Desde que o cinema de Gaspar Noé se tornou famoso, com Irreversível, seu segundo longa, exibido em competição em Cannes/2002, a obra desse cineasta argentino radicado na França se constitui basicamente de choques – ou tentativas disso. Naquele filme, por exemplo, a cabeça de um homem é esmagada por um extintor de incêndio até virar uma espécie de geleia; depois disso, há uma outra cena longa de um estupro – embora, na narrativa, este aconteça antes do ataque com o extintor. Depois vieram Enter the void e Love 3D, um pornô para exibir em cinemas de arte no formato 3D. Há quem compre essa coisa toda – tanto que Clímax ganhou um prêmio na Quinzena dos Realizadores, uma mostra paralela do Festival de Cannes 2018.
Este é, novamente digamos, o filme mais acessível do diretor – o que não quer dizer muito. E sua primeira meia hora talvez engane, parecendo que virá dali algo diferente dos choques gratuitos e do desprezo pela humanidade tão típico de sua obra. Dançarinos jovens – cerca de 20 anos – compondo um grupo sexual e racialmente heterogêneo ensaia uma coreografia numa espécie de antigo salão de festas decadente e abandonado.
As personagens são apresentadas no começo do filme – que, de maneira irreversível, começa com os créditos finais e um letreiro que diz “Um filme francês e orgulhoso disso”. Quando encontramos esses e essas jovens, a dança está num estágio avançado já. É um momento que pulsa com energia numa coreografia de uma batida cadente e precisa. Chega a ser sedutor, por isso é uma pena que tudo isso se dissolva numa sangria batizada com LSD, por algum deles – não se sabe, até a cena final, quem.
Depois de muito dançarem e beberem, os efeitos da droga, que ninguém sabia estar na bebida, começam a surgir e essas pessoas se tornam violentas. Primeiro culpam um jovem muçulmano de ter batizado o drinque – já que ele não bebeu -, e o jogam para fora do salão na neve, usando apenas um mero agasalho. Dado o que vem depois, talvez a neve seja destino melhor do que a companhia dos colegas.

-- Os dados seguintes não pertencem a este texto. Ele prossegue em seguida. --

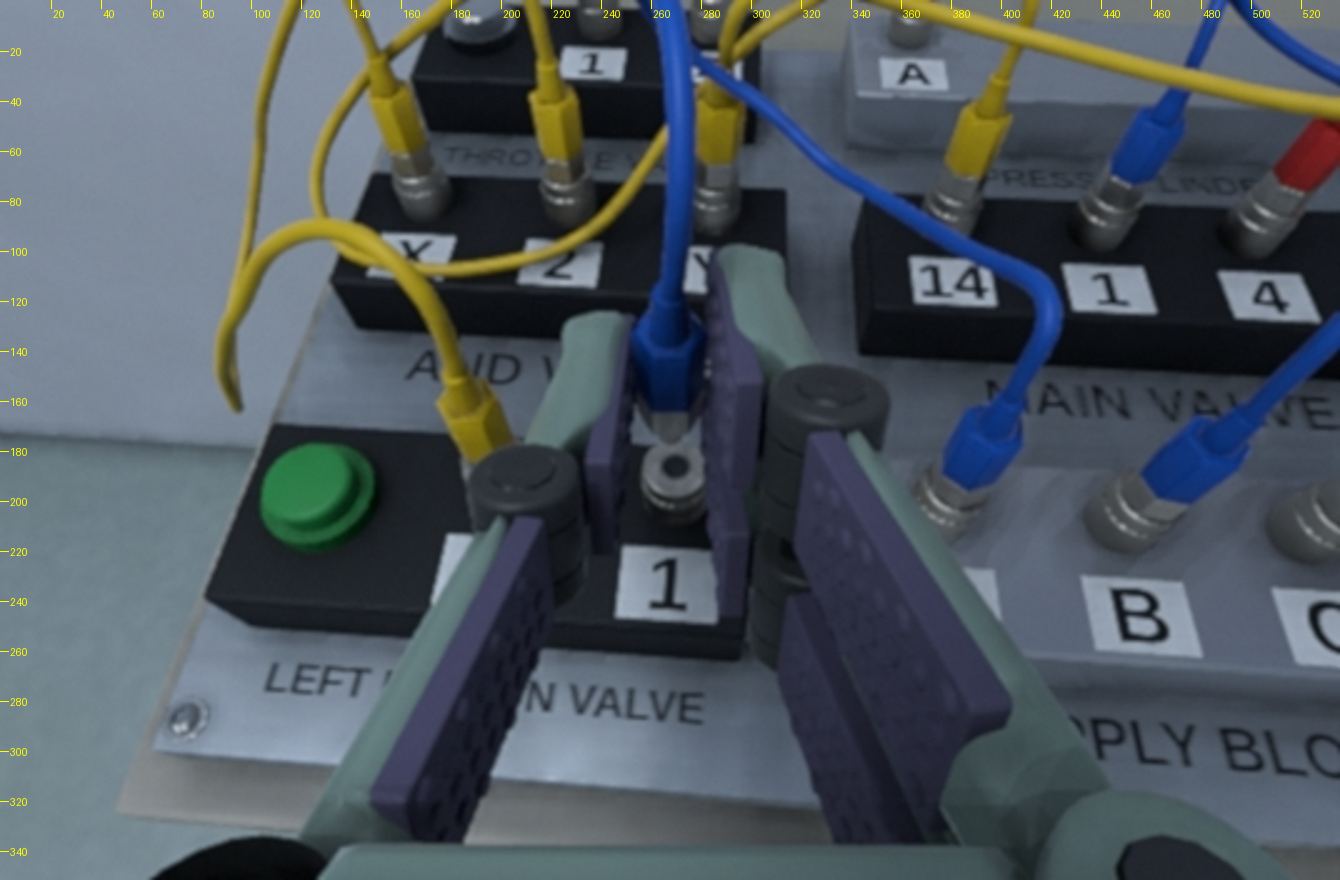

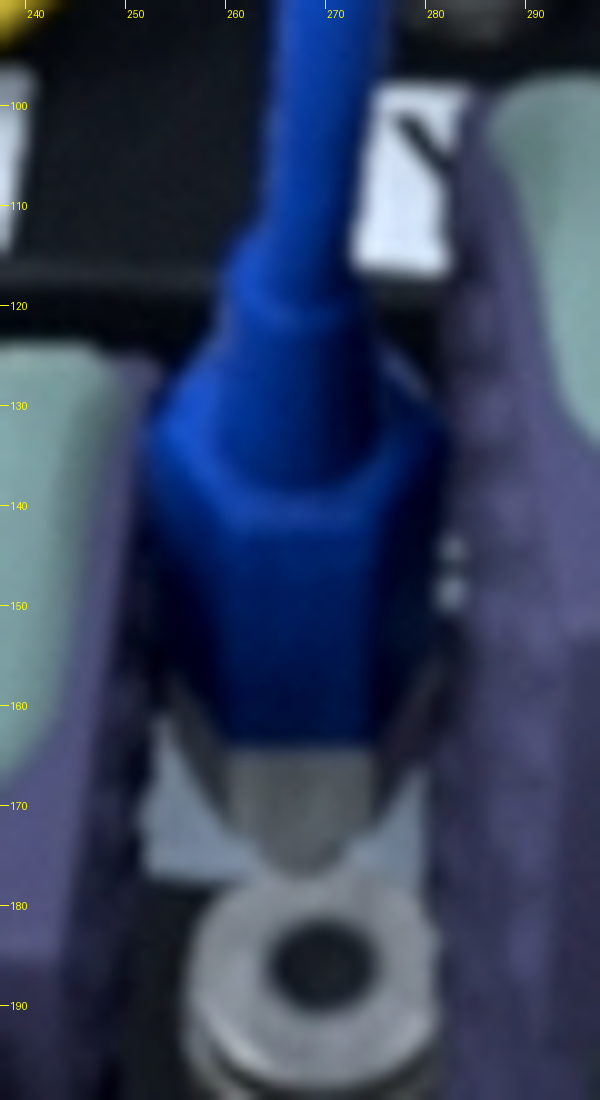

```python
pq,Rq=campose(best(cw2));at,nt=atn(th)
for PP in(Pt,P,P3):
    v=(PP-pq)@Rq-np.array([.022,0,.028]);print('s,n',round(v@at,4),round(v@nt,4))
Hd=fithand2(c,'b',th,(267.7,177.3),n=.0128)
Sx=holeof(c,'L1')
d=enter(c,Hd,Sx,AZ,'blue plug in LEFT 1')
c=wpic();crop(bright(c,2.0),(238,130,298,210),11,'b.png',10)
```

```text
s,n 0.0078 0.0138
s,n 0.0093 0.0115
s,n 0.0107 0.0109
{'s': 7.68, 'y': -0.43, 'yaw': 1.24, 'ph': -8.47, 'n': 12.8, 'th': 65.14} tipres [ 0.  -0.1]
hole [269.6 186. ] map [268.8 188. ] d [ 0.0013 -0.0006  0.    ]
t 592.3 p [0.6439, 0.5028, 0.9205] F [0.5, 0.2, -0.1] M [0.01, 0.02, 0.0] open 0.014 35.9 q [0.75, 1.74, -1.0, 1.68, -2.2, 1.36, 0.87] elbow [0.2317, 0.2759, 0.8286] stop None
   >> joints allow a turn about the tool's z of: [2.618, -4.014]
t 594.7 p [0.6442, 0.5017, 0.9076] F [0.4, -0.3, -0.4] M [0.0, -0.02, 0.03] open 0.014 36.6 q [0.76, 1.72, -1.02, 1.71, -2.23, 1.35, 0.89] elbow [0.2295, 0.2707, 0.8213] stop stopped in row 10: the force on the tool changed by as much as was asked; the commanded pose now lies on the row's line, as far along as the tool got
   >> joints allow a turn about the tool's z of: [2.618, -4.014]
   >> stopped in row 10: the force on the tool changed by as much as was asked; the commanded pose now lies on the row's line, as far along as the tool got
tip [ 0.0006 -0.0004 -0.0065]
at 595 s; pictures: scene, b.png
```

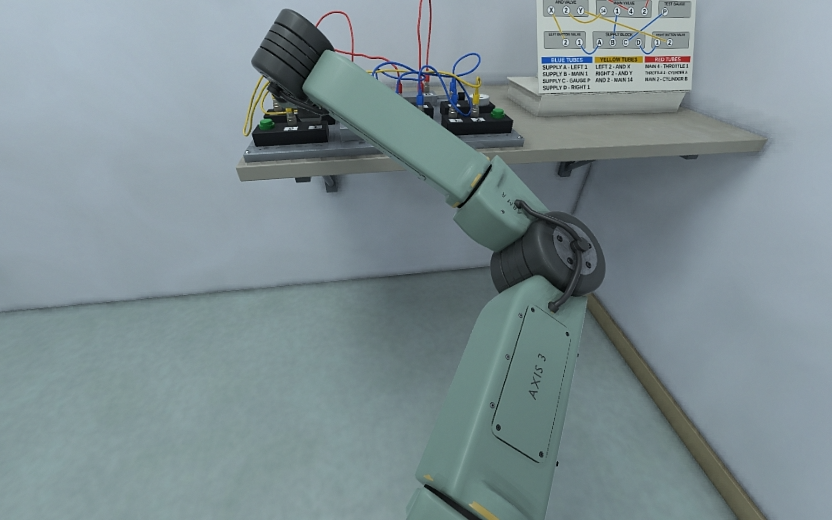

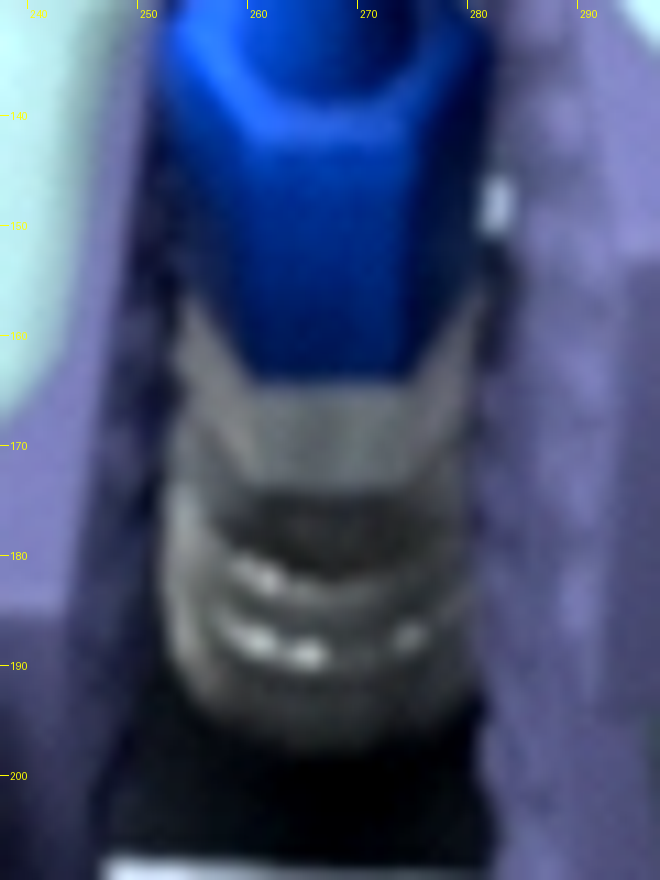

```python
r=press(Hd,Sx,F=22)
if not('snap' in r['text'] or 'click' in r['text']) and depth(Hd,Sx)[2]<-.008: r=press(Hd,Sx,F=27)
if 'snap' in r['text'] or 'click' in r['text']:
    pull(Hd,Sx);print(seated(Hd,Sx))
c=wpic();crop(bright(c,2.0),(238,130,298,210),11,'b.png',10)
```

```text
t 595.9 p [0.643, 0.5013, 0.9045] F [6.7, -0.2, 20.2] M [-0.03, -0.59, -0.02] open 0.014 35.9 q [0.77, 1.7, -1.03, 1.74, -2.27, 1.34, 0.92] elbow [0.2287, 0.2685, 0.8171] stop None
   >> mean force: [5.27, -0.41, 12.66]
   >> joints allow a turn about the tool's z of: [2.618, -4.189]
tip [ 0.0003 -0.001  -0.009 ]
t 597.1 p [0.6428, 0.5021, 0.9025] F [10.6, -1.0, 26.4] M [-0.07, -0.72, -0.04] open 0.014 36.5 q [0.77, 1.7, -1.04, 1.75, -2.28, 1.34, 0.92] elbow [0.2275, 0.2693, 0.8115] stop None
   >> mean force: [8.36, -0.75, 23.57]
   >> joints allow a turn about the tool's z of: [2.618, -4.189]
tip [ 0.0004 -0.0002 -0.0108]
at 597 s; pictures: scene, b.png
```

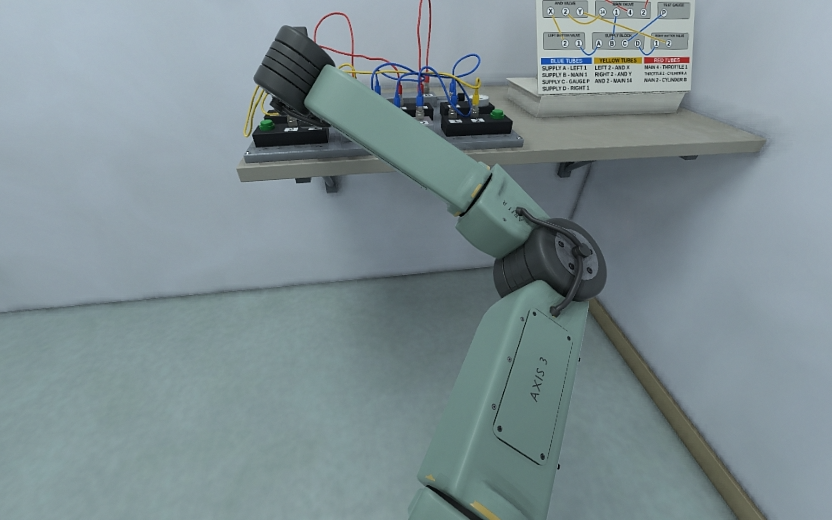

As desgraças acontecem quase de forma aleatória: os cabelos e as costas de uma jovem pegam fogo; uma mulher espanca outra que não bebeu da sangria porque está grávida; um irmão e uma irmã muito próximos, enlouquecidos, tentam consumar uma relação sexual incestuosa; rapazes tentam desenhar uma suástica com batom na testa de outro, jurando que vão fazer uma circuncisão nele com uma faca; uma mãe (enlouquecida no LSD) tenta salvar seu filho (que pode ou não ter bebido da sangria – aparentemente bebeu), trancando-o na casa de força do salão – certamente ela não ganhará o prêmio de mãe do ano.
O elenco é composto de jovens que sabem dançar, mas são ruins de atuação. É verdade que o fato de estarem numa obra de Noé ajuda pouco nesse quesito. A única conhecida aqui é a argelina Sofia Boutella – cujo pior filme do currículo era, até então, a versão de 2017 de A múmia. Visualmente, o longa, cuja fotografia é assinada por Benoît Debie, sucumbe às pirotécnicas técnico-estéticas típicas de Noé – então, tome cenas com a câmera dando piruetas, com as imagens de cabeça para baixo e afins.
Talvez, em algum lugar de Climax, exista enterrada uma alegoria sobre o estado das coisas na França – três cortinas imensas com as cores da bandeira do país estão ao fundo da picape do DJ. O primeiro a ser apontado como culpado é um jovem muçulmano, e existe alguma tensão racial ali no grupo – boa parte dos dançarinos e das dançarinas são negros e negras. Mas isso tudo é muito dissolvido, e, digamos mais uma vez, que não vale o esforço de decodificar o filme e seu comentário social. O que fica claro, sem precisar de muito esforço para notar, é o desprezo de Noé pela humanidade – em especial, pela parcela feminina da humanidade.